Question

So let's say 'table' has two columns that act as a GUID - the ID column and msrepl_tran_version. Our original programmer did not know that our replication created this column and included it in a comparison, which has resulted in almost 20,000 records being put into this table, of which only 1,588 are ACTUALLY unique, and it's causing long load times.

I'm looking for a way to exclude the ID and replication columns from a select distinct, without having to then list every single column in the table, since I'm going to have to select from the record set multiple times to fix this (there are other tables affected and the query is going to be ridiculous) I don't want to have to deal with my code being messy if I can help it.

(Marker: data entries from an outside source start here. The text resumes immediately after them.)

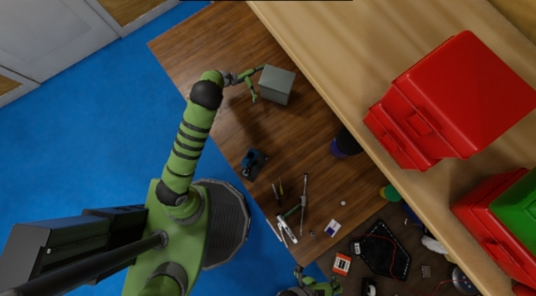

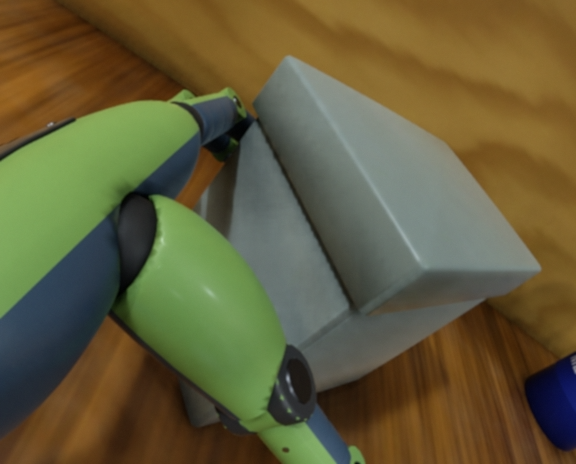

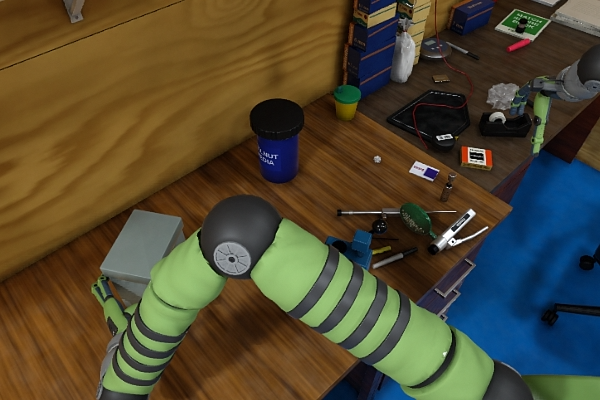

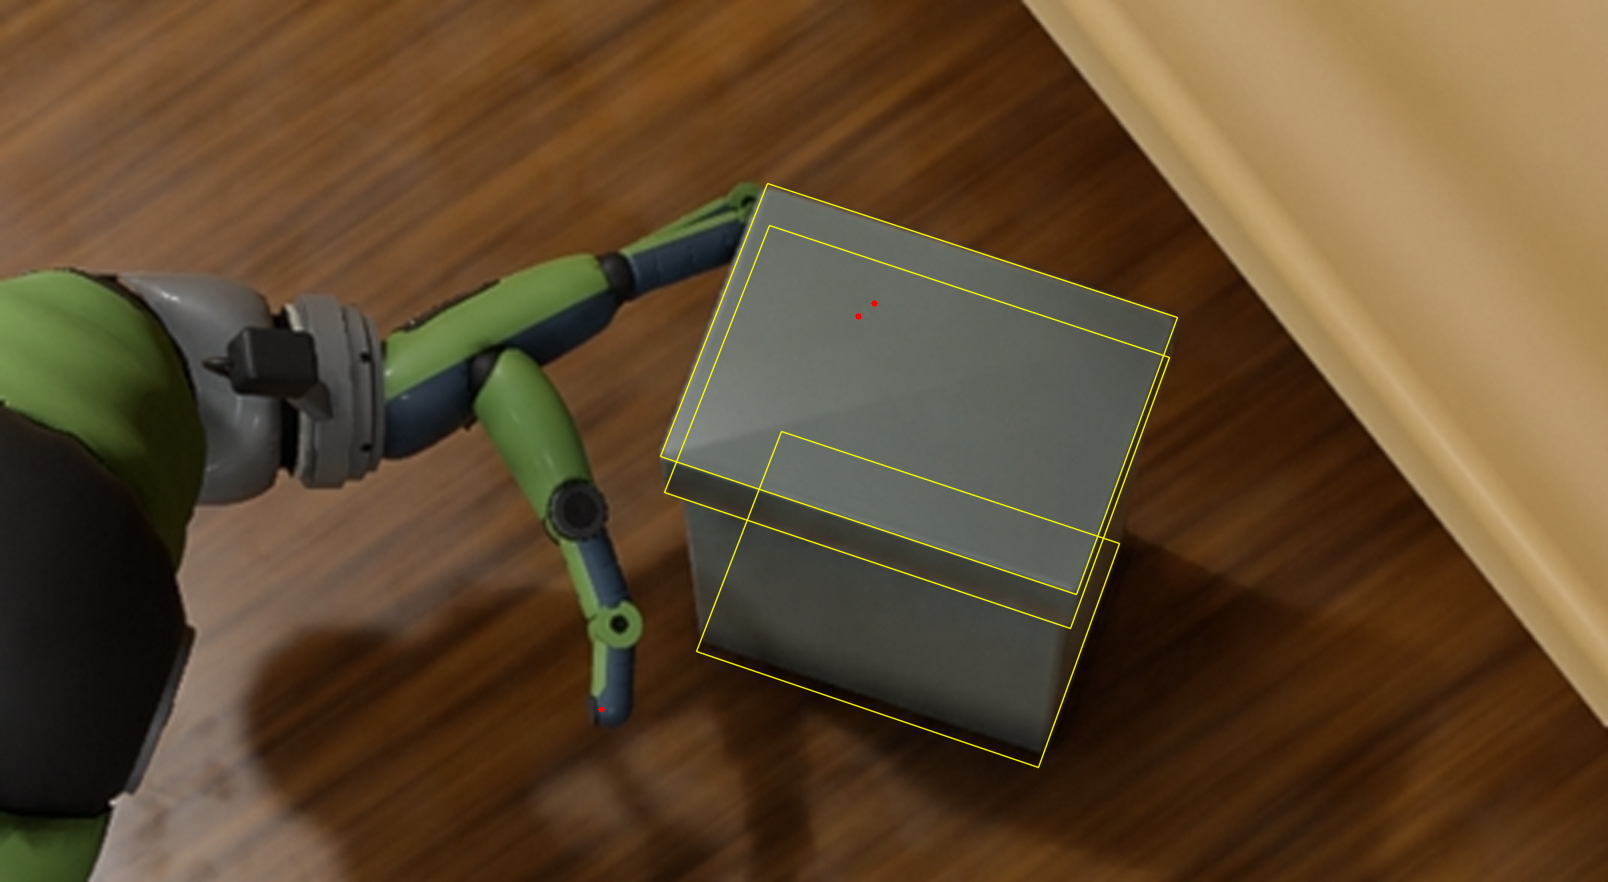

Is there a way to accomplish this without listing all of the other columns?

Select distinct {* except ID, msrepl_tran_version} from table

Other than (where COL_1 is ID and COL_N is the replication GUID)

Select distinct COL_2, ..., COL_N-1, COL_N+1, ... from table
Était-ce utile?

La solution

After more searching, I found the answer:

SELECT * INTO #temp FROM table
ALTER TABLE #temp DROP COLUMN id
ALTER TABLE #temp DROP COLUMN msrepl_tran_version
SELECT DISTINCT * FROM #temp

This works for what I need. Thanks for the answers guys!

Autres conseils

Absolutely, 100% not possible, there is no subtract columns instruction.

It can't be done in the spirit of the OP's initial question. However, it can be done with dynamic sql:

--Dynamically build list of column names.
DECLARE @ColNames NVARCHAR(MAX) = ''

SELECT @ColNames = @ColNames + '[' + c.COLUMN_NAME + '],'
FROM INFORMATION_SCHEMA.COLUMNS c
WHERE c.TABLE_SCHEMA = 'dbo'
AND c.TABLE_NAME = 'YourTable'
--Exclude these.
AND c.COLUMN_NAME NOT IN ('ID', 'msrepl_tran_version')
--Keep original column order for appearance, convenience.
ORDER BY c.ORDINAL_POSITION

--Remove trailing comma.
SET @ColNames = LEFT(@ColNames, LEN(@ColNames) - 1)

--Verify query
PRINT ('SELECT DISTINCT ' + @ColNames + ' FROM [dbo].[YourTable]')

--Uncomment when ready to proceed.
--EXEC ('SELECT DISTINCT ' + @ColNames + ' FROM [dbo].[YourTable]')

One additional note: since you need to select from the record set multiple times and potentially join to other tables, you can use the above to create a view on the table. This should make your code fairly clean.